Estou muito longe de ser um garoto mas o sentimento é o mesmo. Por ora, não quero saber de nenhum mau caráter do universo do clube. Somos eu e minha conexão direta com o Tricolor, é o que basta. Quando o jogo começar, volto a ter dez anos de idade, Edinho arranca para o ataque e o Flamengo que se encolha. O Zezé cai pela esquerda, Deley ajeita no meio. Já que é sonho, dá pra fazer com Pintinho, Gerson e Rivellino?
Cadê minha nuvem de pó de arroz?
O Fluminense que eu amo, que vem sendo refém de tanta gente má, mesquinha e estúpida, é o mesmo Fluminense capaz de se reinventar e sobreviver, porque é muito maior do que todos os seus traidores juntos.
Aqui somos eu, a noite, a longa noite, a decisão. Se fosse racionalizar o processo, eu diria serenamente: temos tudo para levar uma porrada, um soco no queixo daqueles que leva à lona, um socão do Mike Tyson. Só que não é assim: na história desse clássico de logo mais, já aprontamos poucas e boas. No próprio domingo vivemos isso: levamos uma surra mas passamos no corte final, na última nota.
Eu não tenho mais a mesma certeza de um garoto indo para o Maracanã em 1995, nem em 1984, nem em 1973 ou 1969, mas as velhas cores estão lá. Seu Armando está lá. Antonio e Zezé estão lá. O Careca, que me dava medo. A Tia Helena. Estão todos lá de algum jeito. O João Carlos, divertido mas com a cara bem amarrada. O Gomão. O Flavão. Luiz e Raul, pequenininhos. Leo, Marô, Rita. Doria. Tanta gente.
Meus botões.
Meu pai me puxando pela mão. Talvez todos os nossos melhores momentos juntos foram por causa do Fluminense, falando do time, indo pro jogo. Eu o velei durante aquele jogo inesquecível da Libertadores contra o São Paulo.
Minha mãe, que era Flamengo de araque e virou Fluminense pra me fazer feliz.
A Chocôncia.
Tem muita coisa em jogo. Milhões de tricolores, que vão dos endereços mais badalados aos logradouros mais humildes, passando por trens, vans, táxis, burrinhos sem rabo com o nosso escudo, camisas esgarçadas e encardidas, vestes humildes, escudinhos de papel barato, botões de panelinha, chinelos.
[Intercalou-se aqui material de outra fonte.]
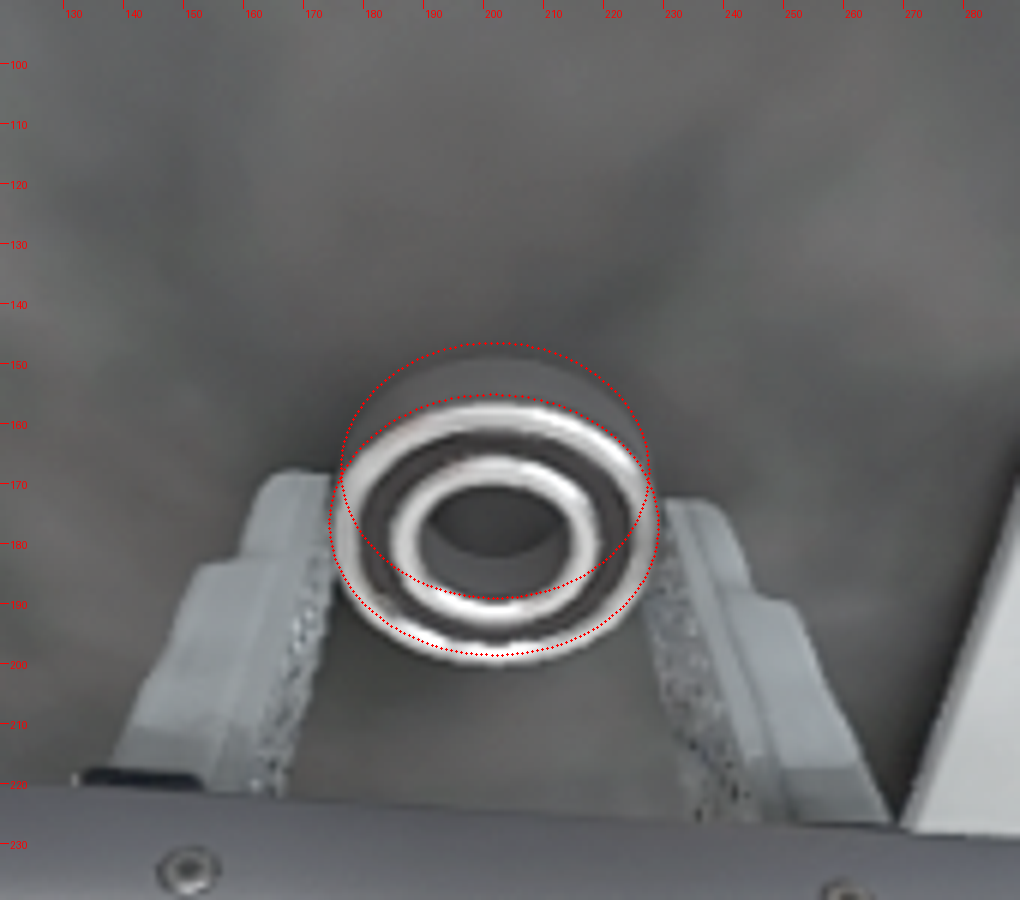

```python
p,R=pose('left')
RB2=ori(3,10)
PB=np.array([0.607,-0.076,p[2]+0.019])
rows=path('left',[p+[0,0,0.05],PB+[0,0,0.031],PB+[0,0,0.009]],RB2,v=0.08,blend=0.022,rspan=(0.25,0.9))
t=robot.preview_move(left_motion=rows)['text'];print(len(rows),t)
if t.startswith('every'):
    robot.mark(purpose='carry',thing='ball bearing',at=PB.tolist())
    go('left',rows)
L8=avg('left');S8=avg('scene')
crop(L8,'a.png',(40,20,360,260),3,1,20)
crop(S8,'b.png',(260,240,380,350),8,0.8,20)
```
É tudo muito maior do que dirigentes emergentes de merda, empresários picaretas e ex-jogadores sugando o que resta da teta.
Nosso treinador parece alguém perdido na Floresta Amazônica sem smartphone e bússola. A se confirmar, a escalação será a mesma que ainda não ganhou um primeiro tempo sequer. Nosso melhor jogador está de fora. Vamos pro jogo com um goleiro que talvez, talvez, tenha dificuldade de visão noturna para os mais otimistas. Temos um dos melhores armadores do país mas jogamos sem armação. Isso te parece a receita de um nocaute?
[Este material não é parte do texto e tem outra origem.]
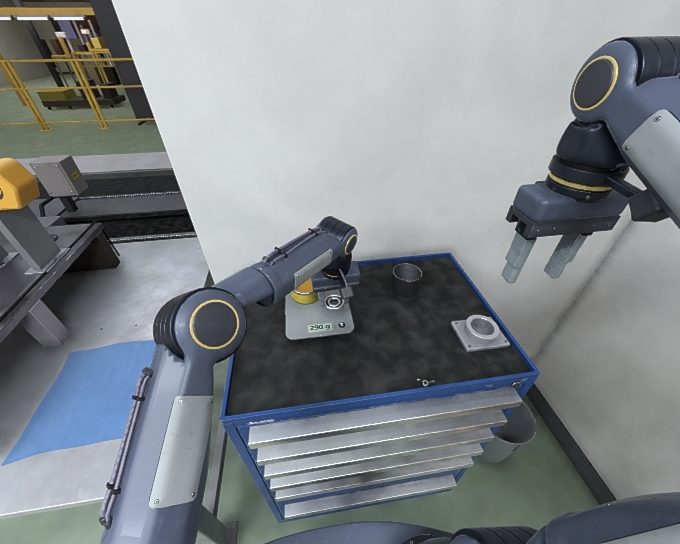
Não parece. É. Mas temos uma carta na manga: o Fluminense tem tanta vocação para desafiar definições e ser a mosca na sopa, mas tanta que não será surpresa se mandar todas as obviedades pro cacete, obtendo uma vitória imortal.
Eis a corda bamba em que vivemos: bater ou apanhar. Diz o imaginário popular que ganha a briga quem bater primeiro.
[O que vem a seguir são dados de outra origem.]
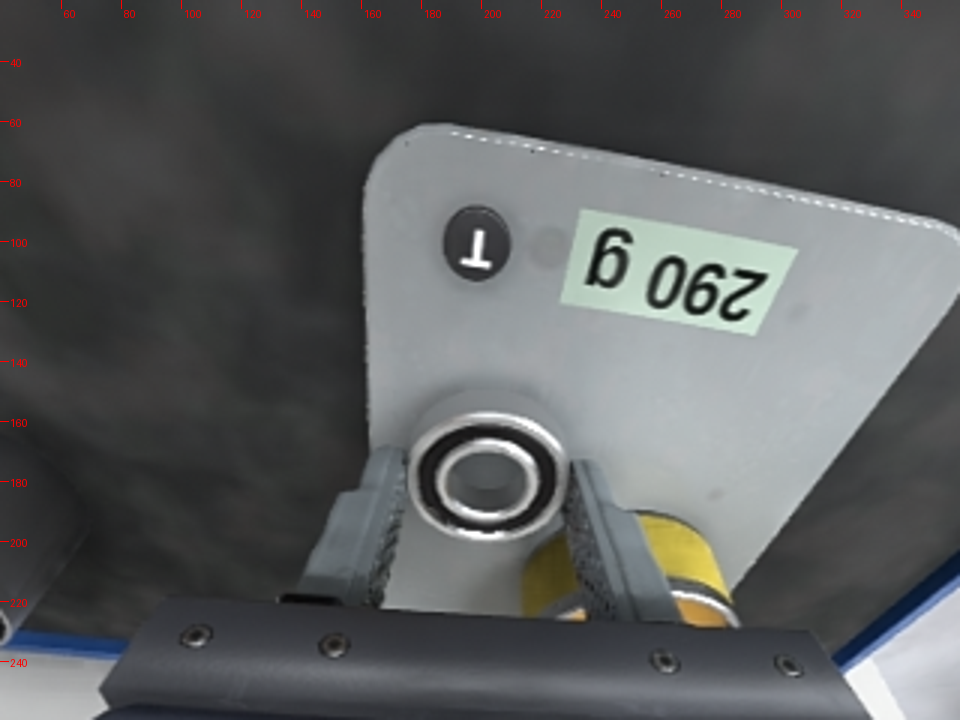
Parece incrível, mas já estivemos numa roubada ainda maior. Trinta e seis do segundo tempo, setenta mil flamenguistas urrando pelo título supostamente assegurado, a gente sentindo o bafo dos gritos do outro lado da arquibancada, cada minuto passava em vinte segundos. Era 1995. Eles nunca tinham sido tão campeões antes da hora quanto naquela tarde. Eu pensei em ir embora, mas fiquei tão sem forças que acabei ficando e, por isso, fui testemunha ocular do maior gol de todos os tempos. Sei que aquilo só se vê uma vez na vida, mas quem pode me proibir de sonhar?
O Fluminense agora é meu pai sentado na poltrona com seu radinho, é minha mãe com seu sorriso lindo, é meu irmão calado olhando o campo e as jogadas. O Fluminense não é toda a minha vida, mas é a maior parte dela, uma grande parte.
Romerito, que ajudou a escrever algumas das maiores páginas da história desse clube, acaba de encarar meio dia de estrada no ônibus para torcer com a gente. De algum lugar do infinito, Assis e Washington andam juntos a caminho do Maracanã – o leão e o tigre lado a lado na calçada.
Minha cabeça rolando no Maracanã.
No fim, tudo está contra, mas nunca fomos tão Fluminense. Que venha o jogo. Que a lógica sucumba perante o sonho.